Before Native Americans can be too thankful again, something must be done about the U.S. government’s ongoing practice of violating the treaties it has made with the Native American tribes. The denial of water and fishing rights granted to tribal groups by federal government agencies threatens the existence of native groups from Oregon to New York. The Sioux Indian people are still having to fight to retain possession of their sacred Black Hills — land that was entrusted to them by their Creator and later given to them through U.S. treaty agreements that the government now wished to ignore.

How thankful can the 7,000 members of Alaska’s Gwich’in Indian tribe be now that the Exxon Valdez oil spill threatens their ancient way of life? Can anyone expect Chief Trimble Gilbert, leader of the Gwich’in Arctic Village, to be thankful that the U.S. Department of the Interior and President George Bush have targeted his homeland for oil drilling even though an Interior Department report warned that such an enterprise might result in “long-term changes… in native community activities,” such as the destruction of their community structure?
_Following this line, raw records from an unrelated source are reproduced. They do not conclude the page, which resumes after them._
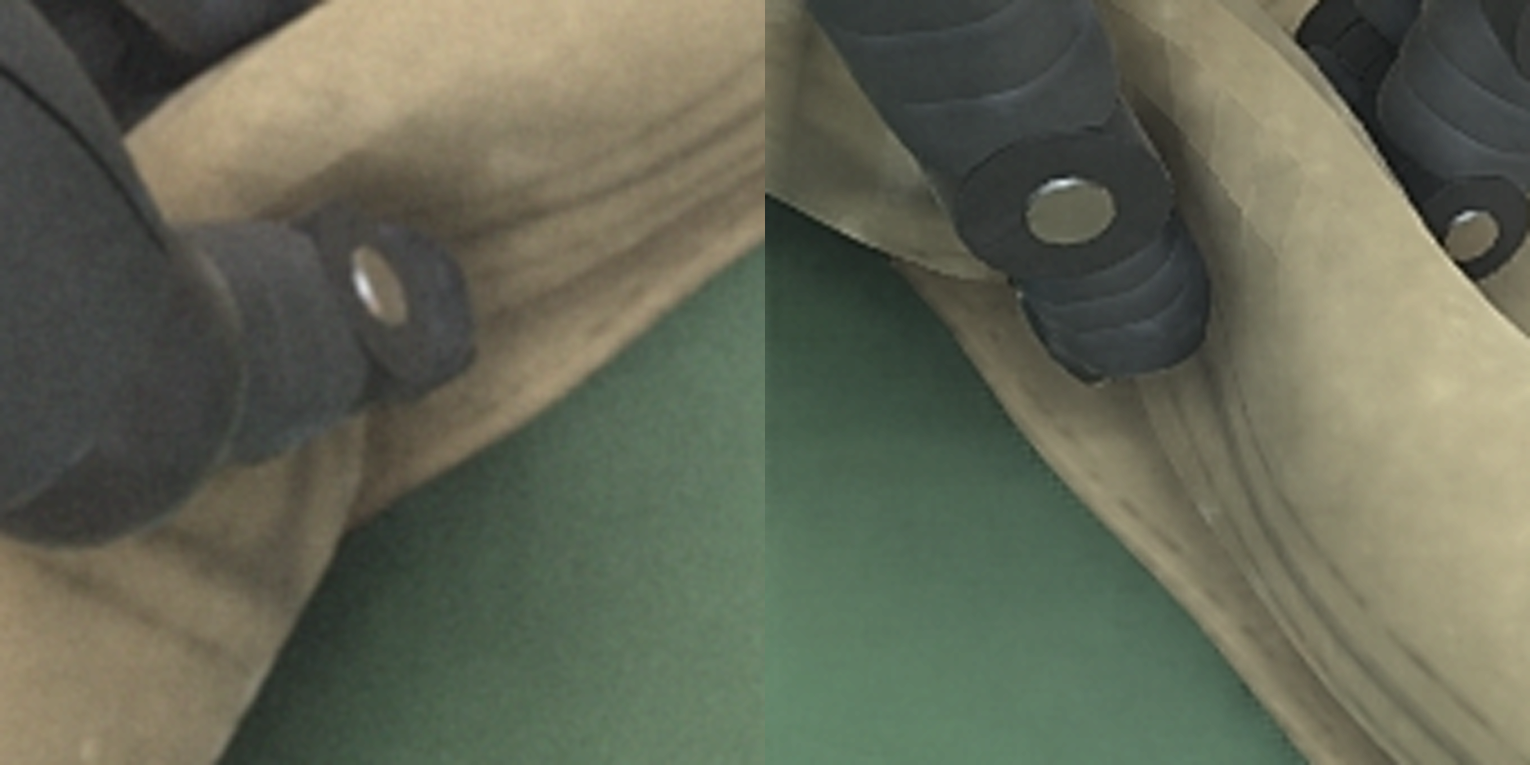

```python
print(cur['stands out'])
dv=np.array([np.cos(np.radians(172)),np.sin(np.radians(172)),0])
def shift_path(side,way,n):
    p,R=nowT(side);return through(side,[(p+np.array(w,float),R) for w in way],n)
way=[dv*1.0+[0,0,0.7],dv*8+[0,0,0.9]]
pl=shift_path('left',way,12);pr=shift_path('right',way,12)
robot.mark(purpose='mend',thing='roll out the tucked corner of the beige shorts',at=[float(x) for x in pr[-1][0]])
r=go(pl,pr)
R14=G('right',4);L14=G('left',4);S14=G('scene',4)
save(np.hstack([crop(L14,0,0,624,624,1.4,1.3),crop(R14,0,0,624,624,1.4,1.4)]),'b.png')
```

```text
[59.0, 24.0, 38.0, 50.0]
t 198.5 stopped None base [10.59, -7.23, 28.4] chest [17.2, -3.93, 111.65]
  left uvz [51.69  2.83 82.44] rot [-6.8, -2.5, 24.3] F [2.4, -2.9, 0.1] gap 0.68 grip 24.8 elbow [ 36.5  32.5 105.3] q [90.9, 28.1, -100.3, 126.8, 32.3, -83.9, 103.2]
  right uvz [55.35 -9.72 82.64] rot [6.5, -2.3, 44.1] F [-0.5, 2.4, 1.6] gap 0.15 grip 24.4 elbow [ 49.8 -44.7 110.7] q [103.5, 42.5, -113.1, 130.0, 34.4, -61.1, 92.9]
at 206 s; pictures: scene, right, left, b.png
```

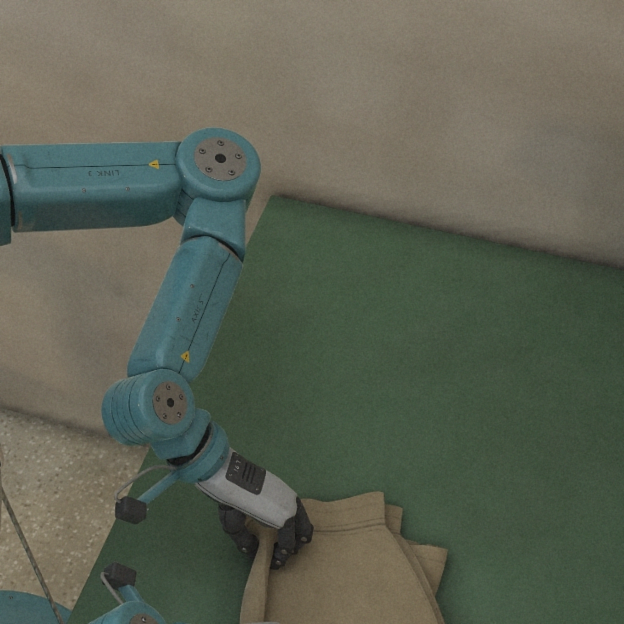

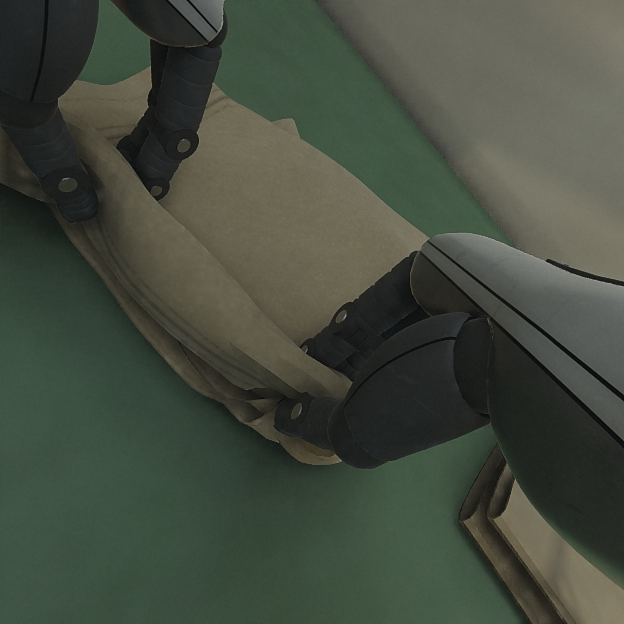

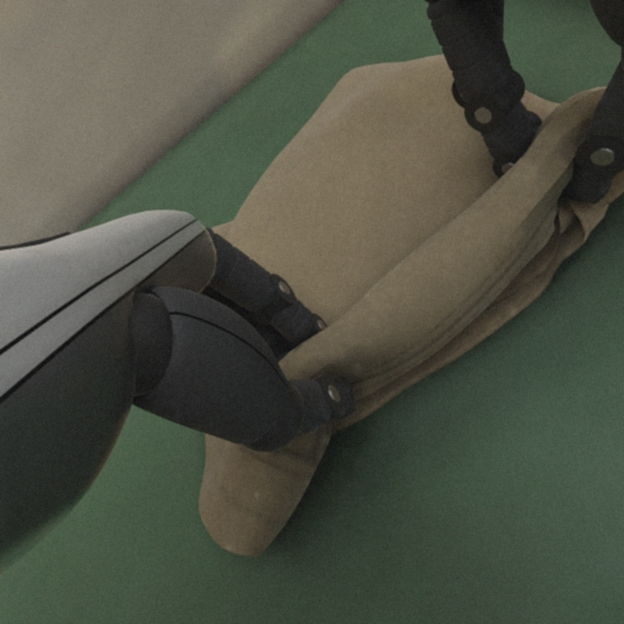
And can any Native American be thankful to see the graves of our ancestors desecrated and their remains put on display in some museum or scientific institution?

Still, many Native Americans will observe Thanksgiving Day in their own way. Some will recognize it as the Indian National Day of Mourning; others will conduct protests of some sort at Thanksgiving Day parades, turning their backs to the floats and marching bands while chanting, “Thous shall not steal, thou shall not kill.” A large portion of them will accompany millions of Americans in an eating frenzy held in some relative’s cramped home, as family members express thanks for the bounty that they share.

And there will be more than a few who will smile at another symbolic gesture provided by the day. For once, Indians get to see millions of Americans everywhere get the bird.

Charles C. Clark IV is a freelance writer for Big Shout Magazine and a full-blooded Nanticoke Indian.